The Blackrock headquarters in New York, US, on Friday, Oct. 11, 2024. BlackRock shares rise roughly 2% in Friday premarket trading after the investment firm’s assets under management beat the average analyst estimate in the third quarter. Photographer: Michael Nagle/Bloomberg (Michael Nagle/Bloomberg)

(Bloomberg) -- BlackRock Inc. called on the Federal Deposit Insurance Corp. to promptly withdraw proposed restrictions on money managers’ stakes in lenders, contending the rule change would upend index funds, make it more costly for banks to raise capital and disrupt the economy.

The proposal presents “significant risks,” BlackRock said in a letter Thursday to the FDIC. The plan could lead to “negative consequences by creating regulatory and market uncertainty and discouraging investments in bank securities,” said the world’s largest asset manager, which oversees more than $7 trillion of exchange-traded and index funds.

BlackRock was responding to an FDIC proposal to apply additional control and oversight over money managers’ larger stakes in banks, which the regulator has sought because of concerns that concentrated ownership could give firms such as BlackRock undue influence over lenders.

BlackRock, Vanguard Group and State Street Corp. are regularly among the top shareholders in almost all publicly traded US firms, and their index funds’ popularity has boosted stock ownership, including in banks. Some US lawmakers and regulators have warned the growing scale of these firms allows outsize influence over public companies, a view that money managers reject by citing their voting records in support of company management in the vast majority of situations. 

“The FDIC has an interest when entities seek to directly or indirectly control FDIC-supervised institutions,” the agency said in a statement. “This proposed rule would remove an existing provision in our regulation that prevents the FDIC from taking a change in bank control notice in a situation where a controlling investment is made through a holding company.”
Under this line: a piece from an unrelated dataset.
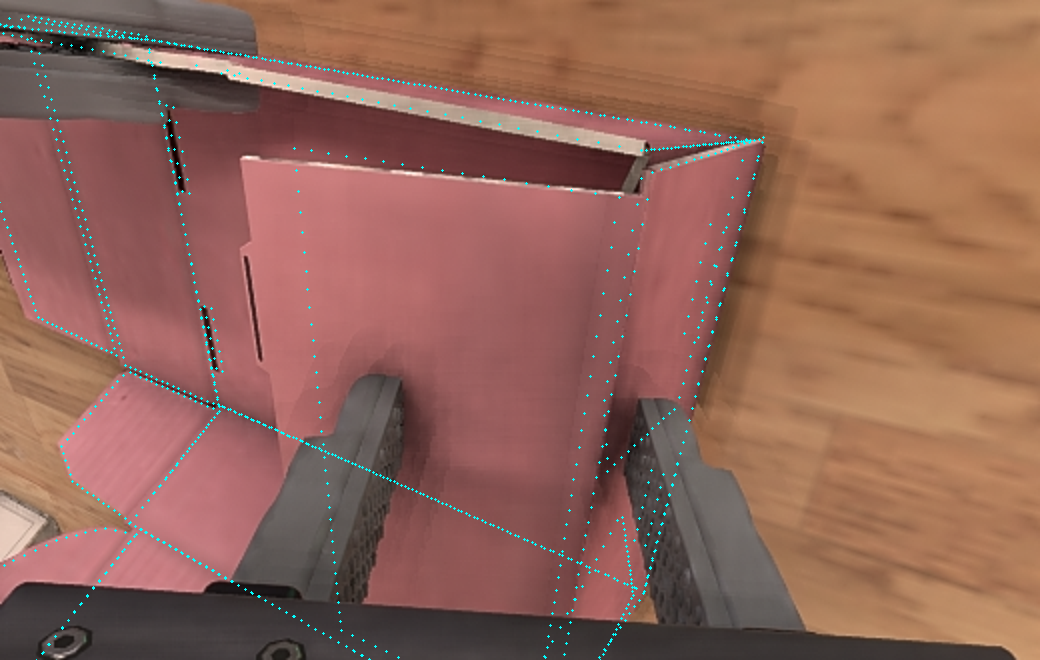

Under current rules, some money managers have “passivity agreements” with banking regulators that allow stakes in excess of 10% if they commit not to control a lender. 

The FDIC has sought greater oversight of these agreements. Earlier this year, the agency privately sought details from BlackRock and Vanguard over their investments in banks.

BlackRock said in its letter that the FDIC is applying its oversight to certain firms as a “fait accompli” before the agency has reviewed comments on the proposal.

In a separate statement on Thursday, BlackRock said: “Demanding action before a comment period is over or before agency coordination is arbitrary and counterproductive. At a minimum, the FDIC should not act until after the agency has fully evaluated all public comments” and coordinated with the Federal Reserve and other regulators.

The FDIC’s actions could lead to delays, costs and uncertainty, especially related to rebalancing fund holdings, according to BlackRock. The rule change could also make it costlier and harder for banks to raise capital in the US stock market, the firm said.

“This decrease in buy-side demand could impair the liquidity of these bank stocks and drive down their prices,” BlackRock said in the letter.

--With assistance from Katanga Johnson.